Написанная в 1979 году типично английская пьеса может показаться старомодной, но в этом ее благородное достоинство. Ведь еще не так давно настоящий британский джентльмен считал зазорным одеваться слишком модно.

Итак, у профессора было три сына. Двое умных, а третий... Нет, не так. Двое выжили, а старший, самый талантливый, которому завидовали братья, разбился на мотоцикле. В первом акте Дика только вспоминают. Третий брат, которому по законам жанра положено быть если не дураком, то лузером, Бенедикт (Майт Мальмстен), упрекает удачливого многосемейного врача Генри (Тийт Сукк) в том, что тот с Диком всегда был заодно, а его, Бенедикта, никто и в грош не ставил. У обоих братьев очень сложные отношения с женами, и пока идет выяснение всех этих отношений, всплывают и причины гибели Дика, и то, что семейные узы давно распались и жизнь пошла под откос.

Пьеса построена довольно сложно, к ней надо найти ключ – и Баскин принимает вызов драматурга. В первом акте всех персонажей несет, как Остапа Бендера в Васюках, они болтают без умолку и очень быстро. Дикция у всех актеров хорошая и текст слышен, но он имеет достаточно скромное значение – все равно никто никого не слушает. Бесконечные монологи нужны для того, чтобы выпукло раскрыть характеры, и совершенно не помогают понять, что происходит в профессорском доме.

Свадьба и смерть

Характеры в самом деле сочные. Хотя иметь дело с этими людьми не хотелось бы. Многодетная мать Мэриэнн (Керсти Хейнлоо) – глупая курица, думает только о своих детях, всецело поглощена ими и ничего не замечает вокруг. Детский горшок она торжественно вносит в гостиницу и ставит на стол, предлагая всем полюбоваться его содержимым. (Льву Николаевичу такое поведение остепенившейся и обабившейся Наташи Ростовой казалось отвечающим предназначению женщины, но мы до его сиятельства графа не доросли-с.)

Ее муж Генри изменяет жене направо и налево с пациентками, тщательно скрывает свои похождения и устал от постоянного вранья. Бенедикт, напрасно пытающийся завязать с выпивкой закомплексованный неудачник, совершенно задавлен эмансипированной женой-писательницей Маргарет (Лийна Ольмару), которая глубоко презирает его и не может забыть когда-то любившего ее Дика.

Персонажи постоянно обращаются к Джасперу (Александр Ээльмаа), а он не отвечает, сидит в кресле-качалке, и только взгляд его выдает страдание от людской глупости, от того, что он слышал это не один раз – и от того, что он одинок. А вокруг увивается хлопотливая старушка Дэйси (Ита Эвер), заботливая и малость бестолковая; она то буквально достает всех доброжелательством, по пути забывая, что хотела сказать или сделать, то ведет себя тише воды ниже травы. Однако эта бабуся не так проста, как ей удается казаться. Свое она не упустит. В конце спектакля она к удивлению всего семейства заявит, что женила Джаспера на себе и начнет с восторгом описывать, как играл в часовне орган и как распахнулись двери в стене...

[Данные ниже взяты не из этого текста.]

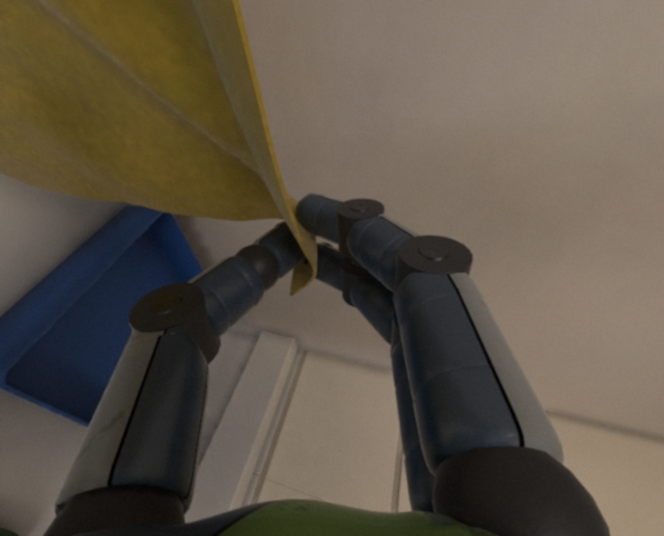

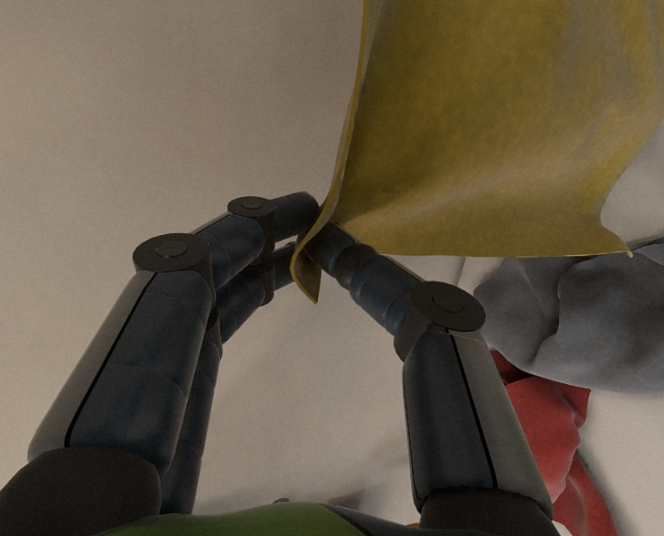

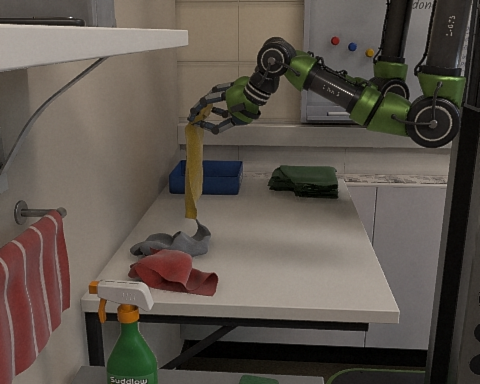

Но незадолго до того Генри вспомнит, как хоронили Дика, и так же женщина играла на органе, и так же распахнулись двери, чтобы принять гроб. Трагически ранняя смерть и неприлично поздняя свадьба показывают нелепость этого мира, его обманчивую, двойственную сущность.

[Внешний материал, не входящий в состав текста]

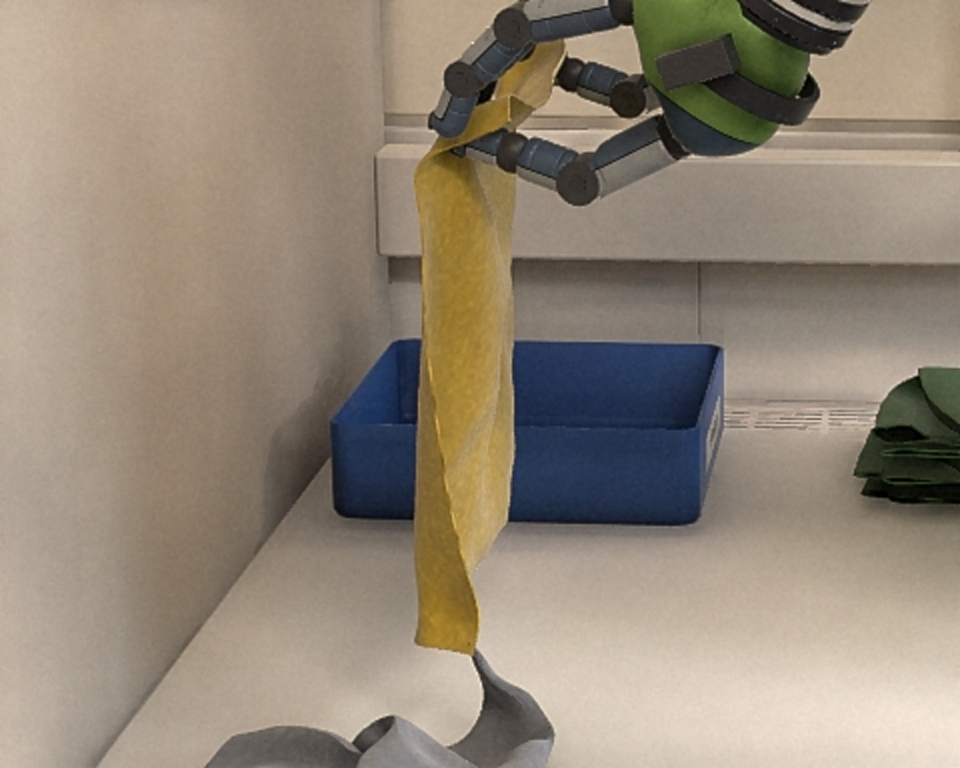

Этот мир, как и мир героев Жорди Галсерана, крайне непрочен. И режиссер подчеркивает его хрупкость финалом. Еще до того, как прозвучат заключительные реплики, рабочие сцены начнут разбирать декорацию уютного английского загородного дома, очаровательно придуманную сценографом Пилле Янес. Под звуки органа персонажи остаются под открытым небом, но не замечают этого. Ведь и мы делаем вид, что не замечаем, как исчезает привычная нам декорация старушки Европы.

Между прочим, в оригинале пьеса Саймона называется Сlose of Play – термин из профессионального сленга игроков в крикет и бриджевых маклеров. Игра закончена, сцена разобрана. Герои и статисты расходятся по домам.